Après "Fool's Mate", album encore sage, Peter Hammill délivre deux ans plus tard le premier disque d'une incroyable trilogie. "Chameleon In The Shadow Of The Night" sort alors que Van Der Graaf Generator, le groupe dont Peter Hammill est le leader, vient de se séparer pour la première fois de son histoire.
Cette séparation n'empêche pas les membres du groupe de rester en bons termes. Ainsi le fidèle Guy Evans est toujours derrière sa batterie, Nic Potter gratte sa basse, Hugh Banton s'agite derrière ses claviers et David Jackson vient agrémenter la musique ici et là de ses enluminures à la flûte et aux saxophones. Mais Peter Hammill assure à lui seul la totalité des parties chantées et la majorité des parties instrumentales, jouant alternativement de la guitare (acoustique et électrique) et des claviers (piano, orgue et même harmonium), et, comme à son habitude, signe tous les titres.

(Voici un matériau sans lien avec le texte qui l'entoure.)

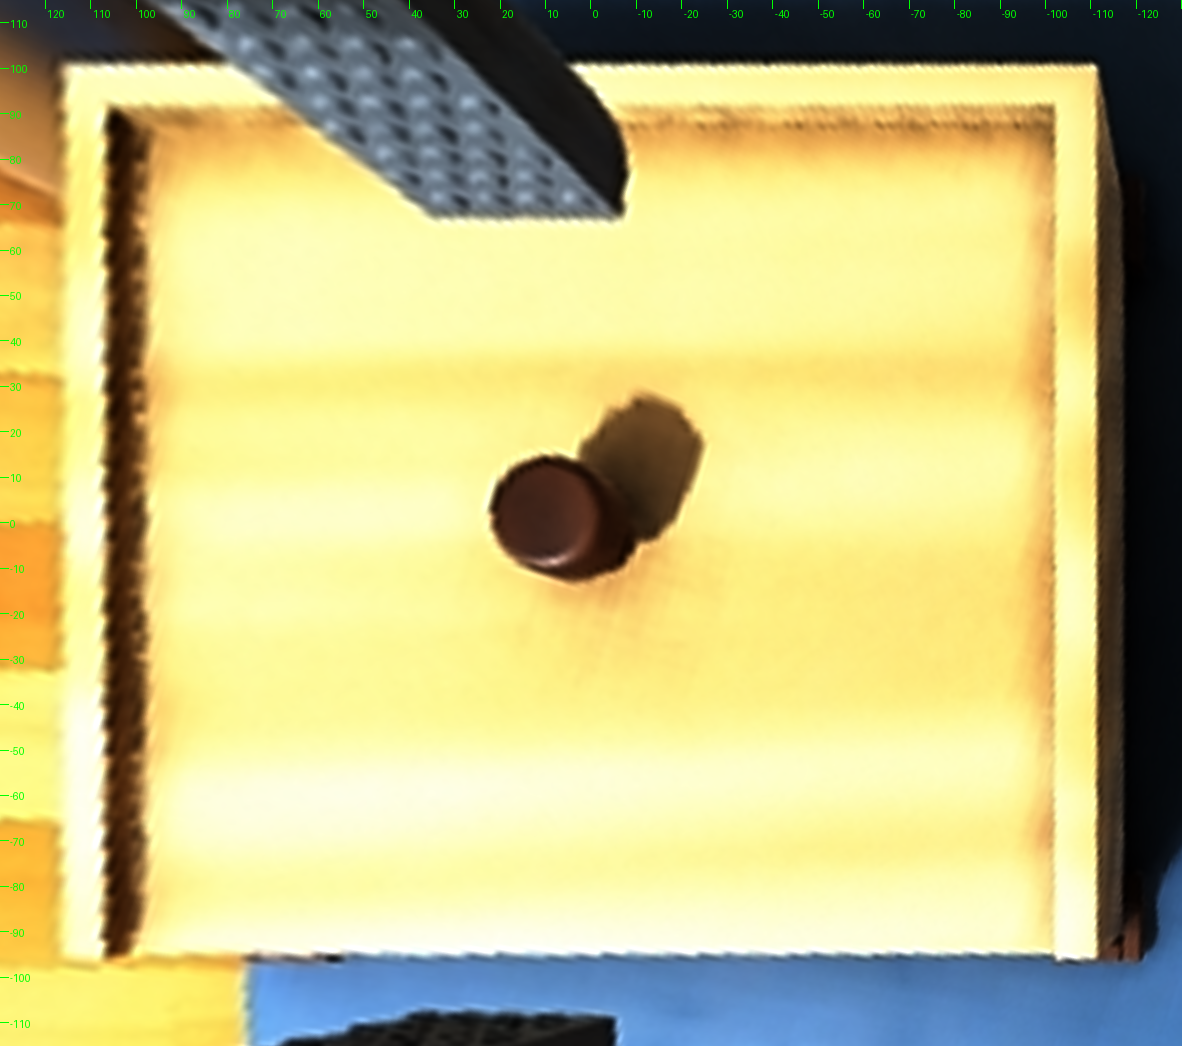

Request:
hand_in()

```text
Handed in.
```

Et quels titres ! Loin des formats chanson stéréotypés, Peter Hammill s'affranchit des conventions musicales et laisse libre cours à son inspiration. D'emblée, le premier titre, "German Overalls", s'impose par son originalité : les quatre premières minutes sont un tête-à-tête entre la voix de Peter Hammill et sa guitare, sur laquelle il plaque de plus en plus furieusement ses accords, tandis que sa voix s'enfle progressivement, merveilleux instrument de puissance et de subtilité, capable de délivrer à la fois rage et mélancolie dans la même mesure. Quelques effets de réverb, trois notes de saxo ou de guitare électrique, puis une brusque rupture où la musique devient religieuse, Peter Hammill s'accompagnant d'un harmonium. Nouveau break pour revenir au duo guitare / voix du début, avant que la musique ne finisse sur quelques boucles sonores expérimentales.
"Slender Threads" et "Easy To Slip Away" sont deux chansons jumelles, où l'émotion passe par la magnifique interprétation de Peter Hammill s'accompagnant simplement d'une guitare acoustique. "(In The) Black Room" aurait, quant à lui, pu figurer sans que cela choque sur un album de VDGG. C'est le titre le moins intimiste, le plus énergique de l'album, comprenant une partie centrale ("The Tower") assez étrange, mélange de sons distordus, agressifs et de phrases lancées à la volée par Peter Hammill.
Enfin, "In The End" est un magnifique et bouleversant piano / voix dans lequel Peter Hammill démontre avec maestria qu'il est un extraordinaire interprète capable de transmettre ses sentiments à ses auditeurs avec une étonnante facilité.
L'écoute de "Chameleon In The Shadow Of The Night" n'est pas facile, mais aucun album de Peter Hammill ne se livre du premier coup. Ce n'est qu'au bout de cinq à six tentatives, parfois plus, que ses œuvres livrent leurs secrets, mais on est alors largement récompensé de sa ténacité.